The chief was awake, he said, and would see Ugwala presently. Meanwhile would he not dismount?
But a very strange kind of instinct had come over Hyland Thornhill, warning him to do nothing of the kind. It happened that as he sat in the saddle waiting, he had happened to see, by a side glance, the hut which the other man had entered. The doorway, for one brief moment, had been crowded with faces, whose expression there was no mistaking. His glance had also caught the gleam of assegais. All the rumours he had heard on the way down and, especially when he had got off the train at Telani, where in fact he had been seriously warned against taking this journey all alone – came back to him. He remembered, too, that many of the more reliable chiefs were reported to be disaffected.
“I will not wait, then,” he answered. “I must reach Kwabulazi to-night. Hlala-gahle.”
The other grunted a sullen reply. Hyland, as he pushed his lame horse along, did not feel at all easy in his mind. He would have felt less so still had he seen what happened a few minutes afterwards. Hardly was he out of sight of the kraal than a number of armed savages issued from it, racing over the veldt at an angle of forty-five divergent from the direction he was taking. But they knew their own plan. They knew moreover that he was riding a lame horse. And they never intended he should reach Kwabulazi that night – or ever.
As he held on his way his uneasiness took a new turn, and that on behalf of his father and sister. If things were going from bad to worse Sipazi was a lonely place. Surely his father would know better than to remain on there. Perhaps they were already in laager – he had heard that in some parts the farmers were going into laager – and again and again he cursed his luckless mount which had had the unfortunate foolishness to go dead lame just as he wanted him to put his best foot foremost.

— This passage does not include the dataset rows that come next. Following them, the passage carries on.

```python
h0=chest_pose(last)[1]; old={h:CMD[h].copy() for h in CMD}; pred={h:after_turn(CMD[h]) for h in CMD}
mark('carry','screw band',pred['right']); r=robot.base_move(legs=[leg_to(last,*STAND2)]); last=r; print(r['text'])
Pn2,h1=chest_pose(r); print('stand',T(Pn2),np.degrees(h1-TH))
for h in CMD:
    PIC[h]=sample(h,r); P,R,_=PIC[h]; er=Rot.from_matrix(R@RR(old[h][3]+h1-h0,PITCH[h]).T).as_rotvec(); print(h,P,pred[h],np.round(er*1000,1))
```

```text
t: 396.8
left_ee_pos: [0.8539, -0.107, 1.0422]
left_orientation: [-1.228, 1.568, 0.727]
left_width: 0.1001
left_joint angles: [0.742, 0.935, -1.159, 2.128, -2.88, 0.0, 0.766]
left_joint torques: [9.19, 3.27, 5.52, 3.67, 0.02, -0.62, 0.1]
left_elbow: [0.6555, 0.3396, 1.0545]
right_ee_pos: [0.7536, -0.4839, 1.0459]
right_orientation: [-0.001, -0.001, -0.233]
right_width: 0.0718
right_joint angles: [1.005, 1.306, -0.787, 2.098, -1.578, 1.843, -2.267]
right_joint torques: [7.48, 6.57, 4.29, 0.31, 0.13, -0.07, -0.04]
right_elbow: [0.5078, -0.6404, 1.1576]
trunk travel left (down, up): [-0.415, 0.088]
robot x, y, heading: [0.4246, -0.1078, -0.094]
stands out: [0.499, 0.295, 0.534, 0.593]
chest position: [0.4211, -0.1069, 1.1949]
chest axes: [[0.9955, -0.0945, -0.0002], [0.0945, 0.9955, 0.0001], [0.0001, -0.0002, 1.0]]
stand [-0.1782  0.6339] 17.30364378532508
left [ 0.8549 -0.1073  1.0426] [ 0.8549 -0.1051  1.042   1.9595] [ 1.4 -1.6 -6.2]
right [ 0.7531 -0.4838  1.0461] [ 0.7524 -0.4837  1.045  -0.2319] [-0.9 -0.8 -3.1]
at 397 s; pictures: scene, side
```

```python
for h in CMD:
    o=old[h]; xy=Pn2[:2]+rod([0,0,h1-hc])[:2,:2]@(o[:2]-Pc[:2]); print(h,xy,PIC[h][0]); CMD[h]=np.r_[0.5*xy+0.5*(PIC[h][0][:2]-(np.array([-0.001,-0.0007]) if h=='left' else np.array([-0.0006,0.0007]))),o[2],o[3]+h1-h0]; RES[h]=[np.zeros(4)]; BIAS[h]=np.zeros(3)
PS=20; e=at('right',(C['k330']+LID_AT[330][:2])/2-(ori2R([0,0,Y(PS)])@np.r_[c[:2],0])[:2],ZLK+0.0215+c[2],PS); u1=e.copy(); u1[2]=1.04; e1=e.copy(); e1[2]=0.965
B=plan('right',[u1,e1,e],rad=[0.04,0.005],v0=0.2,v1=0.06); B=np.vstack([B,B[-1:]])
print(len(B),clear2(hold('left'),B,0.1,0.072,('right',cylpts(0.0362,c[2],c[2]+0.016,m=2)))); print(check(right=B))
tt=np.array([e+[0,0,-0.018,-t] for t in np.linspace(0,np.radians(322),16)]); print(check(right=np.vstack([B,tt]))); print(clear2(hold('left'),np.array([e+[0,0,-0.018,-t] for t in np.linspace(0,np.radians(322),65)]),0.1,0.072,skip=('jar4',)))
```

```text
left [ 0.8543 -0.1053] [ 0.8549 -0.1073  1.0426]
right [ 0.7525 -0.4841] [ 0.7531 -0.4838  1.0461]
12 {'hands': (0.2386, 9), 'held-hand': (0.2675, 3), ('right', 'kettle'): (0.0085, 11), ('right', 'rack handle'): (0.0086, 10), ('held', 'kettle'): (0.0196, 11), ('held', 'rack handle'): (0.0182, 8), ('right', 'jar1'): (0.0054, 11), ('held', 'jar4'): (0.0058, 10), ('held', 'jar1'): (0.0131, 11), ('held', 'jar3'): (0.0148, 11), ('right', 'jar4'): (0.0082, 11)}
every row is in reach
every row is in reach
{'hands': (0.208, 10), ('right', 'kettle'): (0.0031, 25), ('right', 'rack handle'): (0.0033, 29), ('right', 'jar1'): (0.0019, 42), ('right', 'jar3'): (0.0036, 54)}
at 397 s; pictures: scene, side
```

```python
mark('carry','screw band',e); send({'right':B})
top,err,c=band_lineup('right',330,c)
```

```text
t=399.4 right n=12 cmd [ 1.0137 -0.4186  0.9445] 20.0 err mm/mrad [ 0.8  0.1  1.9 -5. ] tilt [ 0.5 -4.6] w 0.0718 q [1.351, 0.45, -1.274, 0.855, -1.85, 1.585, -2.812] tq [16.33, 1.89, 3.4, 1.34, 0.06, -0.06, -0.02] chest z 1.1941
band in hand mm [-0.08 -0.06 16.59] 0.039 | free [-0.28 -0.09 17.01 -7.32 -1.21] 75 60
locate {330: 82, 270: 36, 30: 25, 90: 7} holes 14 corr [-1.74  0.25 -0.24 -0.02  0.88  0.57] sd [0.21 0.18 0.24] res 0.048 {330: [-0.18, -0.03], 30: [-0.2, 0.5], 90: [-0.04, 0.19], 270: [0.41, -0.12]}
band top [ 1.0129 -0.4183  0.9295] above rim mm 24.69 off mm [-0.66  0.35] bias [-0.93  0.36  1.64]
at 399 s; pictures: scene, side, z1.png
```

Stung by these obtruding apprehensions, Hyland lashed his steed savagely. It sprang forward into a half-hearted canter, and again he lashed it. In front rose a long acclivity, the straight road ribanded out in red dust, in contrast to the green of the veldt. Then began a race – all unconsciously on the part of one competitor, but not so on that of others. Threescore armed savages were straining every muscle to gain the top of that acclivity the first, advancing stealthily through the mimosa bushes and long grass.
Up this the sorry horse cantered half heartedly. But Hyland Thornhill was in a bad temper now, a condition of mind begotten of growing anxiety. What was a mere quadruped to him then? And again the raw-hide lash curled round the animal’s ribs. It gave a feeble kick or two, but started off at a fairly respectable pace.
“Get on, you brute!” he growled savagely.
It may grieve the moralist, but it is hard fact that that outburst of bad temper saved the rider’s life. For by just the time saved by the enforced acceleration of the horse’s pace did he gain the top of the rise first and – became alive to what he had, by such a shave, escaped. The crawling forms were not a hundred yards distant on his right when he sighted them, and on realising that they were discovered, they bounded forward with a roar. But it was downhill work now, and Hyland sent his steed along at its best pace, soon leaving his enemies behind.
“Near thing that, damn it!” he muttered grimly, turning in his saddle to see if he was being pursued.
He was. Dark forms, strung out like a pack of hounds, were sprinting along the road in his rear. He had got a good start, but what if this confounded screw should stumble and fall? Then – good night! And Kwabulazi was not exactly near, either. He had a good, business-like revolver slung round him, concealed by his coat; but what was that against such odds? It would mean selling his life at the price of four or five of theirs, and keeping the last bullet for himself.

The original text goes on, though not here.